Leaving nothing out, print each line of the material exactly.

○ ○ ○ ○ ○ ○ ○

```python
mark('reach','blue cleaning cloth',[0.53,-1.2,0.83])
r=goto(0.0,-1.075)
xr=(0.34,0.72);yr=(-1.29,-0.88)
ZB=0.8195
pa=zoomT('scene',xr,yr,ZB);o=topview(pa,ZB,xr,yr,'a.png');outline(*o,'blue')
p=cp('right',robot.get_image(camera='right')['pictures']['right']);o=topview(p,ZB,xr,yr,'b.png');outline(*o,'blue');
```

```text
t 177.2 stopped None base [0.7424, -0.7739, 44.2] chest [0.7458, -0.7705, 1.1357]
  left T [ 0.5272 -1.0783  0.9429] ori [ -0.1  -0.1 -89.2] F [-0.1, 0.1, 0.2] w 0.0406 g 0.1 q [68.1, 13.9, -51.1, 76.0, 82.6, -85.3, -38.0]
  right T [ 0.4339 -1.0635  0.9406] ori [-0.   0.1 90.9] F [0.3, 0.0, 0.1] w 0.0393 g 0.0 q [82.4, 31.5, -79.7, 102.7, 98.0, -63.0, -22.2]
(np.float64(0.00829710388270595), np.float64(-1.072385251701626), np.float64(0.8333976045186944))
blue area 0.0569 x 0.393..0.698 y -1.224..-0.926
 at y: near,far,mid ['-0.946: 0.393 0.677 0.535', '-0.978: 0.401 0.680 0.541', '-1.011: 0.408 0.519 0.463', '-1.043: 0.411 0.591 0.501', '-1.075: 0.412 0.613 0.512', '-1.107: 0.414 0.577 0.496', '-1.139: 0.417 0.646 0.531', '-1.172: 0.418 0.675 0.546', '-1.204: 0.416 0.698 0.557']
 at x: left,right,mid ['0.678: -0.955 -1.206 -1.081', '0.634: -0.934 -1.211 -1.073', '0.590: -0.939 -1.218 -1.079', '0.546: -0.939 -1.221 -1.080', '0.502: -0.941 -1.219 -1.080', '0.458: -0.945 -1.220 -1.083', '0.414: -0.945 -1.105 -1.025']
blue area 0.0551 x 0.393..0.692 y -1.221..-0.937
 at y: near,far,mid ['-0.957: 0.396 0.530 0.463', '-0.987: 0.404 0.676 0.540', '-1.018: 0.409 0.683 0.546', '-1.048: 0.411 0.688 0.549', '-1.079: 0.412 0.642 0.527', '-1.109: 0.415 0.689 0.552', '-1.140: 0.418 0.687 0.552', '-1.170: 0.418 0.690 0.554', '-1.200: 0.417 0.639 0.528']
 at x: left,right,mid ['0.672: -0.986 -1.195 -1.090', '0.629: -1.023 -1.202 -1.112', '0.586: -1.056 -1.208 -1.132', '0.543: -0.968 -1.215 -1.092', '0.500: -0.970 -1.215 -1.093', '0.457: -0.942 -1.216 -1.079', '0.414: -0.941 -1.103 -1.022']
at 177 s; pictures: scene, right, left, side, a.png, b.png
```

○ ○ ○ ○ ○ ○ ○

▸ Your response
```python
mark('reach','blue cleaning cloth',[0.53,-1.2,0.83])
r=goto(0.0,-1.075)
xr=(0.34,0.72);yr=(-1.29,-0.88)
ZB=0.8195
pa=zoomT('scene',xr,yr,ZB);o=topview(pa,ZB,xr,yr,'a.png');outline(*o,'blue')
p=cp('right',robot.get_image(camera='right')['pictures']['right']);o=topview(p,ZB,xr,yr,'b.png');outline(*o,'blue');
```

```text
t 177.2 stopped None base [0.7424, -0.7739, 44.2] chest [0.7458, -0.7705, 1.1357]
  left T [ 0.5272 -1.0783  0.9429] ori [ -0.1  -0.1 -89.2] F [-0.1, 0.1, 0.2] w 0.0406 g 0.1 q [68.1, 13.9, -51.1, 76.0, 82.6, -85.3, -38.0]
  right T [ 0.4339 -1.0635  0.9406] ori [-0.   0.1 90.9] F [0.3, 0.0, 0.1] w 0.0393 g 0.0 q [82.4, 31.5, -79.7, 102.7, 98.0, -63.0, -22.2]
(np.float64(0.00829710388270595), np.float64(-1.072385251701626), np.float64(0.8333976045186944))
blue area 0.0569 x 0.393..0.698 y -1.224..-0.926
 at y: near,far,mid ['-0.946: 0.393 0.677 0.535', '-0.978: 0.401 0.680 0.541', '-1.011: 0.408 0.519 0.463', '-1.043: 0.411 0.591 0.501', '-1.075: 0.412 0.613 0.512', '-1.107: 0.414 0.577 0.496', '-1.139: 0.417 0.646 0.531', '-1.172: 0.418 0.675 0.546', '-1.204: 0.416 0.698 0.557']
 at x: left,right,mid ['0.678: -0.955 -1.206 -1.081', '0.634: -0.934 -1.211 -1.073', '0.590: -0.939 -1.218 -1.079', '0.546: -0.939 -1.221 -1.080', '0.502: -0.941 -1.219 -1.080', '0.458: -0.945 -1.220 -1.083', '0.414: -0.945 -1.105 -1.025']
blue area 0.0551 x 0.393..0.692 y -1.221..-0.937
 at y: near,far,mid ['-0.957: 0.396 0.530 0.463', '-0.987: 0.404 0.676 0.540', '-1.018: 0.409 0.683 0.546', '-1.048: 0.411 0.688 0.549', '-1.079: 0.412 0.642 0.527', '-1.109: 0.415 0.689 0.552', '-1.140: 0.418 0.687 0.552', '-1.170: 0.418 0.690 0.554', '-1.200: 0.417 0.639 0.528']
 at x: left,right,mid ['0.672: -0.986 -1.195 -1.090', '0.629: -1.023 -1.202 -1.112', '0.586: -1.056 -1.208 -1.132', '0.543: -0.968 -1.215 -1.092', '0.500: -0.970 -1.215 -1.093', '0.457: -0.942 -1.216 -1.079', '0.414: -0.941 -1.103 -1.022']
at 177 s; pictures: scene, right, left, side, a.png, b.png
```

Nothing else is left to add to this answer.